Figure 3. VIP cells act as a push-pull circuit in vivo.

a) Schematic of the approach used to map VIP cell-derived inhibitory post-synaptic currents in pyramidal neurons patched in layer 2/3 of FrA.

b) Brightfield image of a brain slice. The patch pipette can be seen entering from the left. The position of the patched cell is indicated by the black dot. The blue dots show the positions of each photostimulation site.

c) Inhibitory postsynaptic currents evoked from each photostimulation site. Responses evoked from stimulation at the two sites outlined by the blue squares are shown to the right.

d) Fluorescent image of section showing expression of YFP-tagged ChR2 in VIP interneurons. Scale bar is 200 micrometers.

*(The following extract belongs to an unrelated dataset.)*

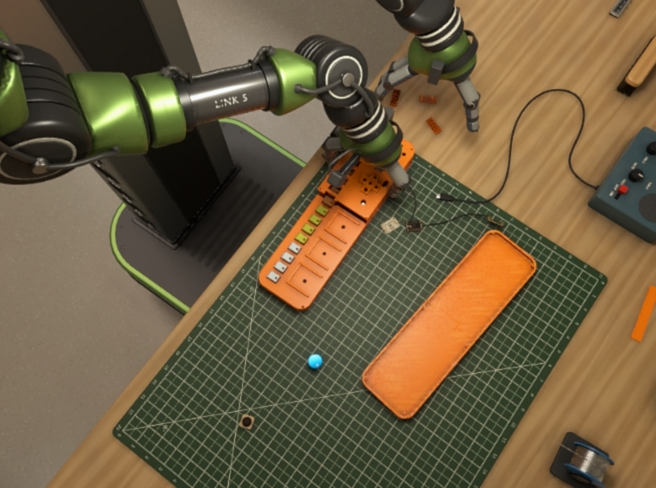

e) Examples of a weak and strong heat map of VIP cell-derived inhibitory currents to two different pyramidal neurons.

f) Amplitude of the mean inhibitory current to each of 20 pyramidal neurons from all local VIP cells in the slice.

g) Schematic of experimental setup. Top: VIP cells are represented as yellow/green circles. Pyramidal cells as blue triangles. The green and red triangles represent pyramidal cells that are excited or inhibited during running, respectively. Bottom: Depiction of photostimulation through the objective lens. Stimulation was done when mice were quiescent.

h) Mean z-score of Pyr- responses to ChR2-VIP cell stimulation. Shaded areas define +/− 1 standard error of the responses. Vertical blue lines delineate the time when the LED was turned on and the PMT was gated off. A significant suppression of GCaMP6s response in the Pyr- cells occurs in ~575ms. P values result from Wilcoxon rank-sum test; 345 cells, 4 fields of view, 2 mice; Pyr+ = 6.14e-14; Pyr- = 0.024.

i) Same measure as in panel h, but in a mouse lacking ChR2 in VIP cells. 168 cells, 2 fields of view, 1 mouse.